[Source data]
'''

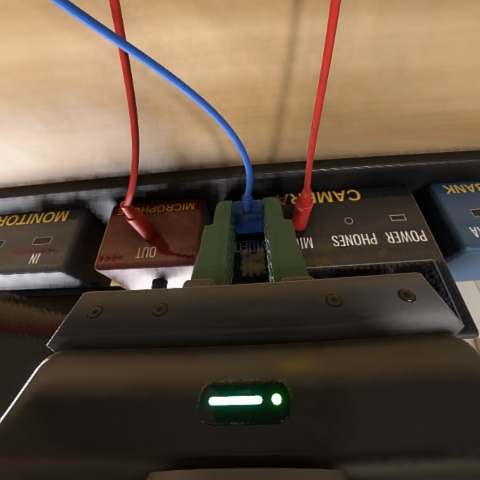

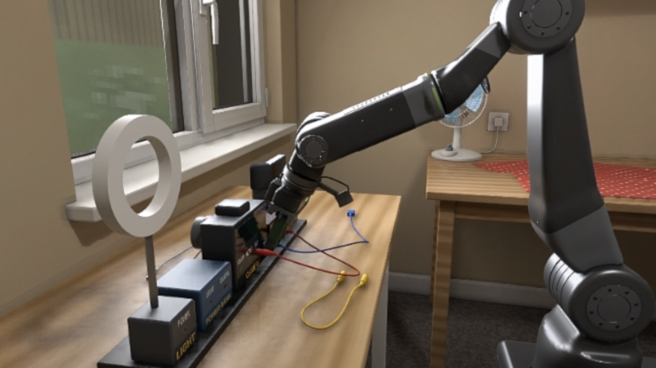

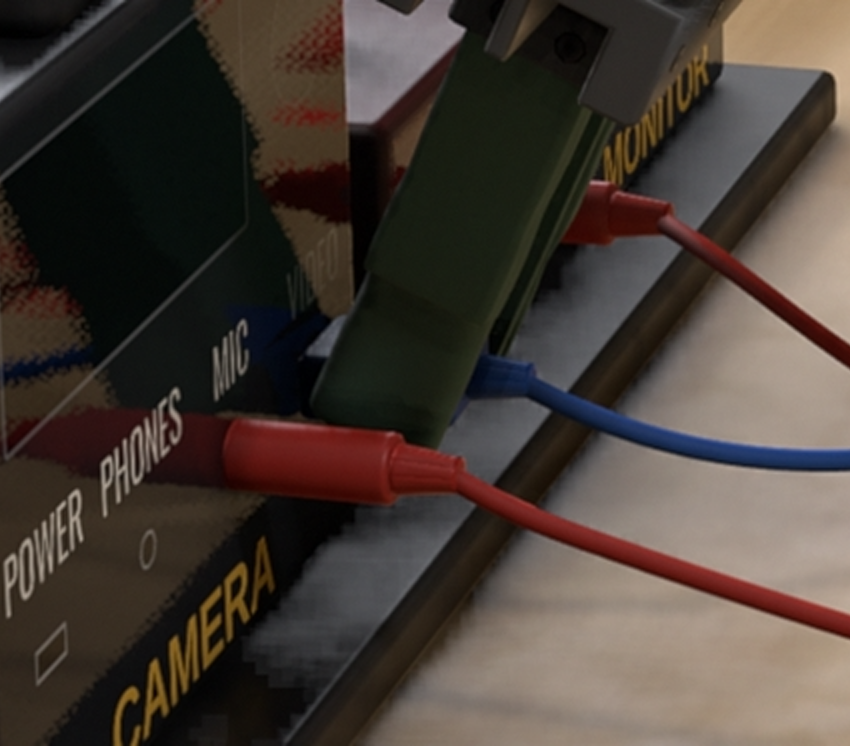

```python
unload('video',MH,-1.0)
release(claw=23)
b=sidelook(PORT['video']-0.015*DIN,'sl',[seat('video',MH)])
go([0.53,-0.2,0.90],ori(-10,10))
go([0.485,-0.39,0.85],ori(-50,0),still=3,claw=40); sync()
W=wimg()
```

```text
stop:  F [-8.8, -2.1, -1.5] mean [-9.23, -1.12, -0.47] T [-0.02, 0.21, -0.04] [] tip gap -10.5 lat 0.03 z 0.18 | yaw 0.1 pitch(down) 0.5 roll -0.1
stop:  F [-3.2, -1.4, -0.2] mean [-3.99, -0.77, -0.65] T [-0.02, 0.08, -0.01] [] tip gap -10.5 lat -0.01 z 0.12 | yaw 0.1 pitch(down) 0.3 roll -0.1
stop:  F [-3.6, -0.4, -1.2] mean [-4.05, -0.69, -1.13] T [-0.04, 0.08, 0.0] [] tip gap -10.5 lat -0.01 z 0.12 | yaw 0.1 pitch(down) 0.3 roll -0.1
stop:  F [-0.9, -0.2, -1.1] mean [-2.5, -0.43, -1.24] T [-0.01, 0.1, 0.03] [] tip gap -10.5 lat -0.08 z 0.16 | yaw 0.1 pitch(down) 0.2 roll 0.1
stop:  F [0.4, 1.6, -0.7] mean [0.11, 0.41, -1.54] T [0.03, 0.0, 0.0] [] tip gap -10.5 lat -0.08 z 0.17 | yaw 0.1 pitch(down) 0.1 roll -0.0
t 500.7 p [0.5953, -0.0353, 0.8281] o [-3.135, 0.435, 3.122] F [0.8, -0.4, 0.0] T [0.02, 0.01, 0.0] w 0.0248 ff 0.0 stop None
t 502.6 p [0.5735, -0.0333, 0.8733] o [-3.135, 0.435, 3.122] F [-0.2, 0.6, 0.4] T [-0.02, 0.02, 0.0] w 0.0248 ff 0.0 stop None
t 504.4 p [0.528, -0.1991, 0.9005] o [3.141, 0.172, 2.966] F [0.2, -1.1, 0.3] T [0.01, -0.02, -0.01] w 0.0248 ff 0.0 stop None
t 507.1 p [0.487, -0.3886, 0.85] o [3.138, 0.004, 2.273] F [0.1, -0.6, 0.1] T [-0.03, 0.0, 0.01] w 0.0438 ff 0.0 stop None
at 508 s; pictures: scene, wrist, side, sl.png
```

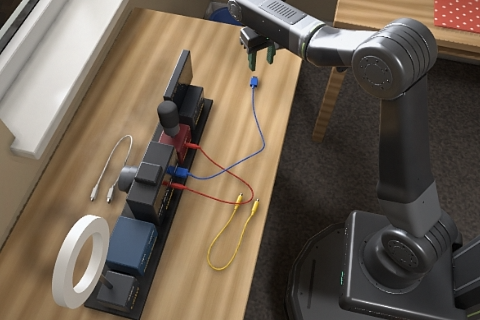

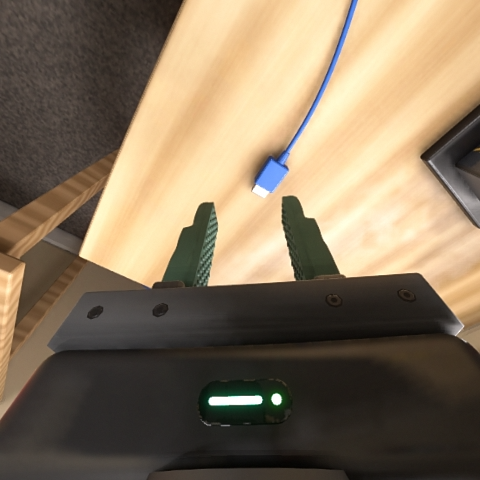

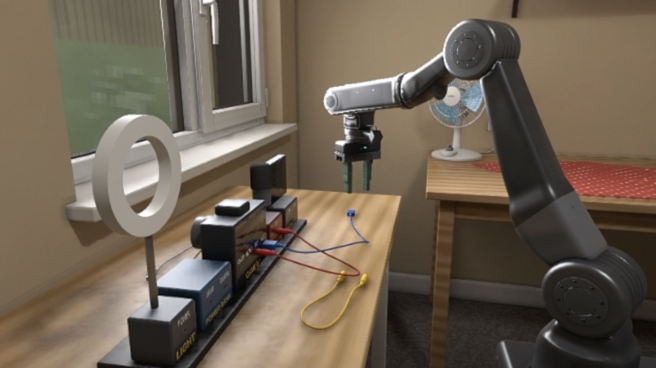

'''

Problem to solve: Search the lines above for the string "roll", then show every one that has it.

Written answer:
stop:  F [-8.8, -2.1, -1.5] mean [-9.23, -1.12, -0.47] T [-0.02, 0.21, -0.04] [] tip gap -10.5 lat 0.03 z 0.18 | yaw 0.1 pitch(down) 0.5 roll -0.1
stop:  F [-3.2, -1.4, -0.2] mean [-3.99, -0.77, -0.65] T [-0.02, 0.08, -0.01] [] tip gap -10.5 lat -0.01 z 0.12 | yaw 0.1 pitch(down) 0.3 roll -0.1
stop:  F [-3.6, -0.4, -1.2] mean [-4.05, -0.69, -1.13] T [-0.04, 0.08, 0.0] [] tip gap -10.5 lat -0.01 z 0.12 | yaw 0.1 pitch(down) 0.3 roll -0.1
stop:  F [-0.9, -0.2, -1.1] mean [-2.5, -0.43, -1.24] T [-0.01, 0.1, 0.03] [] tip gap -10.5 lat -0.08 z 0.16 | yaw 0.1 pitch(down) 0.2 roll 0.1
stop:  F [0.4, 1.6, -0.7] mean [0.11, 0.41, -1.54] T [0.03, 0.0, 0.0] [] tip gap -10.5 lat -0.08 z 0.17 | yaw 0.1 pitch(down) 0.1 roll -0.0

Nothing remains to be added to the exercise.